Water conditions also set the two systems apart. Hill said the Columbia-Snake does not typically experience the same degree of disruptive water-level variability seen in the Mississippi and Ohio rivers, where operators have had to adapt in recent years to both high- and low-water extremes. He pointed to coordinated water management involving British Columbia and BC Hydro as one reason navigable conditions in the Northwest have remained comparatively stable. Still, he acknowledged that future conditions could change, particularly with unusual snowpack years and evolving hydrology.
Dredging presents another contrast. While dredging is a constant and highly visible requirement in the Mississippi and Ohio system, Hill said the Columbia does not experience that need to the same extent. Hydrology, traffic density, prop wash and water-level changes all affect sediment movement, but the overall maintenance dredging burden differs.
Looking ahead, Hill believes the next major opportunity for marine operators lies in turning operational software into a stronger data foundation — not only for compliance and maintenance, but also for predictive decision-making and artificial intelligence applications.
“AI is definitely changing,” Hill said. “But the key word there is ‘data.’”
Hill framed it in terms familiar to river operators: “Good data upstream, data first, provides good data downstream.”
In other words, AI is only as useful as the information feeding it.

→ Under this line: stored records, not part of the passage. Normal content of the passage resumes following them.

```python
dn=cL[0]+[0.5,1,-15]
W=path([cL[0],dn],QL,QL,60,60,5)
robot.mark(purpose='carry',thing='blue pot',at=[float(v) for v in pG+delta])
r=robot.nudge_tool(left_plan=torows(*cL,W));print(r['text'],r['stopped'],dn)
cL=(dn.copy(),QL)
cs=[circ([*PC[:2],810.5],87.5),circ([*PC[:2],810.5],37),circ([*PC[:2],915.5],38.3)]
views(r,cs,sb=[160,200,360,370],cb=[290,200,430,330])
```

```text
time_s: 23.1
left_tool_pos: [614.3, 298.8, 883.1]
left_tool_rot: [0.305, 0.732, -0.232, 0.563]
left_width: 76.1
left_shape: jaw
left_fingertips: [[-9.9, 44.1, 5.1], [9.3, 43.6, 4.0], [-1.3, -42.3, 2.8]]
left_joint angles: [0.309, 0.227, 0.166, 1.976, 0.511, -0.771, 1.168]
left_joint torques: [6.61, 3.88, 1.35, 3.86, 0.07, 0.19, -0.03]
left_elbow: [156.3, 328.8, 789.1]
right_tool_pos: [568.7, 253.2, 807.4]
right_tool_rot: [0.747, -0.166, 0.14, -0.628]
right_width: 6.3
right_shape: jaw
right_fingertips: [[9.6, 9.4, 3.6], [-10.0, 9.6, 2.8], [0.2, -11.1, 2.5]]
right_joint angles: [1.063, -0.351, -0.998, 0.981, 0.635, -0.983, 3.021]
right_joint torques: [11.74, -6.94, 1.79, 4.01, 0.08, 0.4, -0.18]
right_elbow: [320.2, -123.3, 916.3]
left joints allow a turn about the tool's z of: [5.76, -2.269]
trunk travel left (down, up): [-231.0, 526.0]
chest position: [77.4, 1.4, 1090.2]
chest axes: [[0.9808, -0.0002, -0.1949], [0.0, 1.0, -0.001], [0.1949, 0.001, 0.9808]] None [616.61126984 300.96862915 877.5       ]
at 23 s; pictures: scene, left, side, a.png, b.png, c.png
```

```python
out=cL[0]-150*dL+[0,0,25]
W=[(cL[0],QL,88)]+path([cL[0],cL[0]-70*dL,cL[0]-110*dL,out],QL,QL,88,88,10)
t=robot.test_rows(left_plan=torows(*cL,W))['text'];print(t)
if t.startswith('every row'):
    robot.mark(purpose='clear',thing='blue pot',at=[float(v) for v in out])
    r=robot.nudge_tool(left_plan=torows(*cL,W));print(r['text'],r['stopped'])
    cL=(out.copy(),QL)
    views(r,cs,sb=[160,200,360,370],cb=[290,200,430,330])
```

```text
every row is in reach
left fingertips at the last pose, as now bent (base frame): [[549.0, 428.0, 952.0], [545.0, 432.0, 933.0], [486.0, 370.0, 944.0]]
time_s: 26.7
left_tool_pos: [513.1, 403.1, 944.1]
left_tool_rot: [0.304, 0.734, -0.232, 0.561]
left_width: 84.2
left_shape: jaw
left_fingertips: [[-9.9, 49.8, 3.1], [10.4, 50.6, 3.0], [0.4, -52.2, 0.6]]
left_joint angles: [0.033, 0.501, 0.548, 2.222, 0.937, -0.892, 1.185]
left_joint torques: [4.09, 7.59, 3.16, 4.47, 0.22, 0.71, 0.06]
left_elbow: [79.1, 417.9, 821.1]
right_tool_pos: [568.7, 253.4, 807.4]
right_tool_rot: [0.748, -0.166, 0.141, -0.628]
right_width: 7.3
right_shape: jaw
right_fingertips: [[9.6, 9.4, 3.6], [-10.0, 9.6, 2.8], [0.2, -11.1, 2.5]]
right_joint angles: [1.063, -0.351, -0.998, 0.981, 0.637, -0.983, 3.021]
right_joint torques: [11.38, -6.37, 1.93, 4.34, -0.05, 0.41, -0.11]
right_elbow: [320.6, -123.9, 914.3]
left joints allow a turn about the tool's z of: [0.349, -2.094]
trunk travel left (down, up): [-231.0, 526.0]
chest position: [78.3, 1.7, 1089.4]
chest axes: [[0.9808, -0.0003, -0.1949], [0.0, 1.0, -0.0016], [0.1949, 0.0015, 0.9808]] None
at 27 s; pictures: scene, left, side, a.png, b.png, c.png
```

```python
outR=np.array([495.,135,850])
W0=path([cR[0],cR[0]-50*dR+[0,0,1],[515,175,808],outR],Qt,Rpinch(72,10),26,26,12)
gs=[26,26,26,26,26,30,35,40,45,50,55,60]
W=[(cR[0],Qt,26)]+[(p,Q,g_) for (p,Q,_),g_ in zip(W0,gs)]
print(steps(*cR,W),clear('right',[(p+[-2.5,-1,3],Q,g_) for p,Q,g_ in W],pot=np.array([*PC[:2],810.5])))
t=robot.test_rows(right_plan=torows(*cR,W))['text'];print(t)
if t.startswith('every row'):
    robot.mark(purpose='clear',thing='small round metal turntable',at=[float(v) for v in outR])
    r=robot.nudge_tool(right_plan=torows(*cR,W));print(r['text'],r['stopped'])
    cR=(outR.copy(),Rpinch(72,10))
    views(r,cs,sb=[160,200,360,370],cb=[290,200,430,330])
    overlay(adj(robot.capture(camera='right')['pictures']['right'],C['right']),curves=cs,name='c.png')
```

A fleet management platform that captures maintenance, safety and operational data accurately and efficiently can help companies move toward more preventive and predictive models. Hill cautioned that the human element still matters, though. Data collection must not create unnecessary burdens for mariners, and AI-generated outputs must still be verified.
“Trust it, but verify it,” he said. “Don’t assume that AI produces the absolute correct answer or accurate data.”
For Hill, that is the larger lesson across every inland and coastal market MobileOps serves. Whether a company is managing a one-to-five-barge tow on the Columbia, a 30-barge configuration on the Mississippi or short-cycle harbor work on the Gulf Coast, the need is the same: systems that reduce friction, improve visibility and help operators stay ahead of maintenance, compliance and commercial demands.